Remember Raghu the Bawarchi (cook) in the eponymous Hrishikesh Mukherjee film? He was mysterious, sappy, clever and much more than a cook. And Rajesh Khanna’s acting, in the title role, effortlessly brought this out. As a bawarchi , Khanna the superstar was sexy.

Now the Tamil screen mother who cooks, with whom I was more familiar than with her Hindi counterpart in Hrishi da ’s film, was a different creature. If she was poor and sacrificial, she would emerge from the clay stoves with soot in her hair but a brave smile on her lips for her son, a tubby Tamil matinee idol. And boy! did she cook?

If it was gruel in a clay pot, the hero would say that it tasted better than nectar. If it was an all-plugs-out banana leaf spread, the hero would slurp away as she cooed indulgently for him to eat up.

I grew up with a mother who was fiercely territorial about the kitchen, irritable and fussy about how we ate or conducted ourselves in her kitchen. It then only seemed natural that I had a secret fantasy love-life with all the mothers in the Tamil movies. On-screen amma s were seldom prickly about stainless steel vessels, lids and ladles. They never forced Viva or Bournvita down their lactose-intolerant children to collect those “beautiful bottles” to up-cycle them into condiment holders. They did not turn apoplectic over said bottle lids not being screwed on right. They would either swing a ladle before the camera as they lovingly chide the hero to “wash up and come to eat” or fret that city-life had weakened our chubby hero and he needed fattening up.

The only time cooking or food came close to a blatant sexual innuendo was when Sivaji Ganesan lip-smackingly demanded of the heroine, playing a waitress, “ Rendu idli oru vadai kidaikuma ? (Can I have two idlis and a vada?)” in the now-forgotten Lorry Driver Rajakannu (1981).

The big change was marked 25 years ago when one of Tamil Nadu’s sexiest stars, Kamal Hassan, played a cook. That too a Palakkadu cook (the best, as they claim to be), no less. Michael Madana Kama Rajan remains a cult classic. His bumbling lovableness and benign comic interludes have easily marked Kameswaran as one of Tamil cinema’s beloved characters. And Hassan made his point: the leading man could cook and the Tamil masculinity was not threatened by a job that did not allow him to swagger and roar.

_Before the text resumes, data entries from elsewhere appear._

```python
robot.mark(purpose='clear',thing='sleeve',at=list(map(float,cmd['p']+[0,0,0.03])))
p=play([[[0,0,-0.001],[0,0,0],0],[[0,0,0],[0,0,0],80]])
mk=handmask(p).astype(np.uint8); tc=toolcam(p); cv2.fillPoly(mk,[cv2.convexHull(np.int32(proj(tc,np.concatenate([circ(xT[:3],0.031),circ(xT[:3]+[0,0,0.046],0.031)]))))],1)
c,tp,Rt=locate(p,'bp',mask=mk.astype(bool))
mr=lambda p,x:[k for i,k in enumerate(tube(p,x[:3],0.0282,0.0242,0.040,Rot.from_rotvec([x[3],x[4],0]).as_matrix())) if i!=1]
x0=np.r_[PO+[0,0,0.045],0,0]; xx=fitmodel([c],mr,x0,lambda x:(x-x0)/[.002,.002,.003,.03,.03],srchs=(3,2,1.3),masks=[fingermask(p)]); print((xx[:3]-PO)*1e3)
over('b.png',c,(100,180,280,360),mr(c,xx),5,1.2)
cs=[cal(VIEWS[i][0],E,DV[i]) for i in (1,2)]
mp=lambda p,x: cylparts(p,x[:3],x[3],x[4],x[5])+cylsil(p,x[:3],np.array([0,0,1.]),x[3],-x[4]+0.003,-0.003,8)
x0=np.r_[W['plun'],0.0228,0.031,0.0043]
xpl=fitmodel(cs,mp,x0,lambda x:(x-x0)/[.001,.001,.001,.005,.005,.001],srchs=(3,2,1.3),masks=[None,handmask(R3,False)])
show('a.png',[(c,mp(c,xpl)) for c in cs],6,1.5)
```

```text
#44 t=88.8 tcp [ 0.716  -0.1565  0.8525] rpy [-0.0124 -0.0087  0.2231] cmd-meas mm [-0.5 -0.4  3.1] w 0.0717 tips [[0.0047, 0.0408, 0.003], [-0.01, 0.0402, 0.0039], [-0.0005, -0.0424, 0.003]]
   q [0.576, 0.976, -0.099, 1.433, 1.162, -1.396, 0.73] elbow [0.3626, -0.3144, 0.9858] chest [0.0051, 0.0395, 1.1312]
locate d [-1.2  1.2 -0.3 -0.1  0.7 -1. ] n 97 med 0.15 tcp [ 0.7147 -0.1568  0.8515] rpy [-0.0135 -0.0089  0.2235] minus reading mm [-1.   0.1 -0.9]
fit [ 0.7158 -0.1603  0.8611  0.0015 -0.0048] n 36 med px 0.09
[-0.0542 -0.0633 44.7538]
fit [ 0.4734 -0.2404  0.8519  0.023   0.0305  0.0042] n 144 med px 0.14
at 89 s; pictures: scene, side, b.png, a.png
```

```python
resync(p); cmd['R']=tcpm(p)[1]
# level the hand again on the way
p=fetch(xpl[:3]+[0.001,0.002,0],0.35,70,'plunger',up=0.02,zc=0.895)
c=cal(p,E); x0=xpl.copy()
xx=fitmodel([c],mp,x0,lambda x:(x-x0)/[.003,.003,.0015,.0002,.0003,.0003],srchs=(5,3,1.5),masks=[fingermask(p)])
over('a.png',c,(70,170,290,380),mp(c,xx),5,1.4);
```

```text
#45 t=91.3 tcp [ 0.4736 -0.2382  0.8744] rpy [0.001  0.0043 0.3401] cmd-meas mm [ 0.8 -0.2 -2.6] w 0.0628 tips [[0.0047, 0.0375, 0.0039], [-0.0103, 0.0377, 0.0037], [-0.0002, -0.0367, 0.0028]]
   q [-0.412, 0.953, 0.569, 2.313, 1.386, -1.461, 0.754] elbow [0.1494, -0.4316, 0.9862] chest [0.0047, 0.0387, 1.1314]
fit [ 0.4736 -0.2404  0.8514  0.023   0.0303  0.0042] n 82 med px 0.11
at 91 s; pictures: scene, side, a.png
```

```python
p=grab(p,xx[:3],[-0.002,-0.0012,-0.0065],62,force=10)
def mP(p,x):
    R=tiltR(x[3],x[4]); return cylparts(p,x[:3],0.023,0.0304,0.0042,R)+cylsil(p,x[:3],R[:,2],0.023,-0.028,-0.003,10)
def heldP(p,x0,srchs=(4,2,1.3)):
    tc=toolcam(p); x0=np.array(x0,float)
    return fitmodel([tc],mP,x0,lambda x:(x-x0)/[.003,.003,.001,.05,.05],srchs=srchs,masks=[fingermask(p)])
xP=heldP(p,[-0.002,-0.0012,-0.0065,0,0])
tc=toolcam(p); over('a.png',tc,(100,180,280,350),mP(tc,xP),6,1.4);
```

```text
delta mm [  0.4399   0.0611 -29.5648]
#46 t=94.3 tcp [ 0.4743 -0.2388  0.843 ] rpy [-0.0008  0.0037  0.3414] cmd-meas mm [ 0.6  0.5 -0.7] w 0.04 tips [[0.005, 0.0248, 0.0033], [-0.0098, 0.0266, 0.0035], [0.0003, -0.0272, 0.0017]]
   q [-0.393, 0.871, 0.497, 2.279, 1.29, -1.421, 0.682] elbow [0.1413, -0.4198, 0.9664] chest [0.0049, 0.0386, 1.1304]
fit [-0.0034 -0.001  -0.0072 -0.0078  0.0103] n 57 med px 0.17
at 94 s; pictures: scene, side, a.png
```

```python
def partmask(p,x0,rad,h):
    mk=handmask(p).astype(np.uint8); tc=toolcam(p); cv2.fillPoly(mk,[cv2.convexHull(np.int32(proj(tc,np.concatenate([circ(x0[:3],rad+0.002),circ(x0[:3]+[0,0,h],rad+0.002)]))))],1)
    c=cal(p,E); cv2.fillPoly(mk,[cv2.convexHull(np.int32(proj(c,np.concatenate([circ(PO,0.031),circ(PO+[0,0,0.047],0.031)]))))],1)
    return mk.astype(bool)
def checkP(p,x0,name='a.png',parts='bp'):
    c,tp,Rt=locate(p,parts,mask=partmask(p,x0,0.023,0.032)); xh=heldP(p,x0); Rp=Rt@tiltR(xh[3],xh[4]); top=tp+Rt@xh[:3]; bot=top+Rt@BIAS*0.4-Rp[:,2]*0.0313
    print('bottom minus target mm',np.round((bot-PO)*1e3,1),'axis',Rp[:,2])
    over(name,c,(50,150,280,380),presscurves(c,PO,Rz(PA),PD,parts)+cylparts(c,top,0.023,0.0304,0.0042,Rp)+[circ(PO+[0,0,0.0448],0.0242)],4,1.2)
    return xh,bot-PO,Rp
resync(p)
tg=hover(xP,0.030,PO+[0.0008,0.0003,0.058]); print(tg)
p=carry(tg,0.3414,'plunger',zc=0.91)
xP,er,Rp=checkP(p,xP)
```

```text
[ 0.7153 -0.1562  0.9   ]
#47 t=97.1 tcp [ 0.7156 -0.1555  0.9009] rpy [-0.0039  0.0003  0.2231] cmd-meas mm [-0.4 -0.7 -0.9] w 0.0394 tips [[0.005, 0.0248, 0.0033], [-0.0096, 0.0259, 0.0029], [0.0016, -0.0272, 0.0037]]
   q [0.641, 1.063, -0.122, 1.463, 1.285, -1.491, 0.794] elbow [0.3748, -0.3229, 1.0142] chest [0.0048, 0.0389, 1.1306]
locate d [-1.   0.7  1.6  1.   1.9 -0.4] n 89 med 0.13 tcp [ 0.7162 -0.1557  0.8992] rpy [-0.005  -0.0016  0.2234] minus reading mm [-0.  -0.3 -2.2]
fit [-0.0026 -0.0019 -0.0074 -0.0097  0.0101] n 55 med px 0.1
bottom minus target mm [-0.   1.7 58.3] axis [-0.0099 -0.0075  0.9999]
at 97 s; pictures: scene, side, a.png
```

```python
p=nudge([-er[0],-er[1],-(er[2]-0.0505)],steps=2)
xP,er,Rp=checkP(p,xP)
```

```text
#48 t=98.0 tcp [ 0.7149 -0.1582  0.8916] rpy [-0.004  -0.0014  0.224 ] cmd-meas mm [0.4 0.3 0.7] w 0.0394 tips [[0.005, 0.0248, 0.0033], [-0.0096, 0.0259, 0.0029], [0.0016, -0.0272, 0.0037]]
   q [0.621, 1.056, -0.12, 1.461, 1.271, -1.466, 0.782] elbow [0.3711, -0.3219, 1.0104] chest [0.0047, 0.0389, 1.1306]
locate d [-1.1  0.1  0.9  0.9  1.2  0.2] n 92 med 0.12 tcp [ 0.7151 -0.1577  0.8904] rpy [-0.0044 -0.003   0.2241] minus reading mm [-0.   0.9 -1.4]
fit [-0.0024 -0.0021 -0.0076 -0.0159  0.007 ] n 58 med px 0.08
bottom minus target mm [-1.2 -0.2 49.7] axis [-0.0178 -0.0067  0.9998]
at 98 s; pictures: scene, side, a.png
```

In cookdom, though, the masculine rules are in place. The top chefs of Chennai for large community events like weddings are always men. A wedding cook from Palakkadu was good (“Hopefully the boy’s people will be pleased as they are from south, no?); a cook from that snooty Thanjavur belt who knew the sambar from their former Maratha rulers was a surefire showpiece in the wedding log. Even today, from ‘Arusuvai’ Nataraja Iyer to the newly opened Pattappa’s Thaligai in Luz, the celebrity chef is always male in Madras. Whoever got a maami (brahmin woman) to lead the kitchen at a wedding has not been spotted yet by Chennai’s newshounds.

Tamil women have had their places marked in the domestic ambit, their fame relegated to writing cookbooks. Check out the big names: Samaithu Paar by Meenakshi Ammal, released in the 1950s, has a cult following. Chandra Padmanabhan, author of Dakshin: Vegetarian Cuisine From South India , in the 1990s. Chettinad cuisine cookbooks by Meiyammai Murugappan and Vishalakshi Ramaswamy or Alamelu Vairavan, among others. Sabita Radhakrishna continues to write interesting cookbooks on heritage cuisines of various communities of Tamil Nadu (her latest, Annapurni: Heritage Cuisine from Tamil Nadu ).

Hassan may have played sexy in a song, spicing up the image of the male Tamil cook on screen in MMKR , but the matrons of Madras have exhibited prim sobriety and concentrated on food alone in their cookbooks.

The most popular were grannies like Meenakshi Ammal, and their approach to food remains like that of the Tamil movie amma : wholesome and healthy, never wanton or sensual.

But Hassan has finally found a match off screen in gastro-porn queen and Top Chef hostess, Padma Lakshmi, Madras’s export to Manhattan. And the long line of mother figure cookbook writers has now been broken by Lakshmi, who gives the idea of a nice Iyer girl serving food-porn a whole new twist.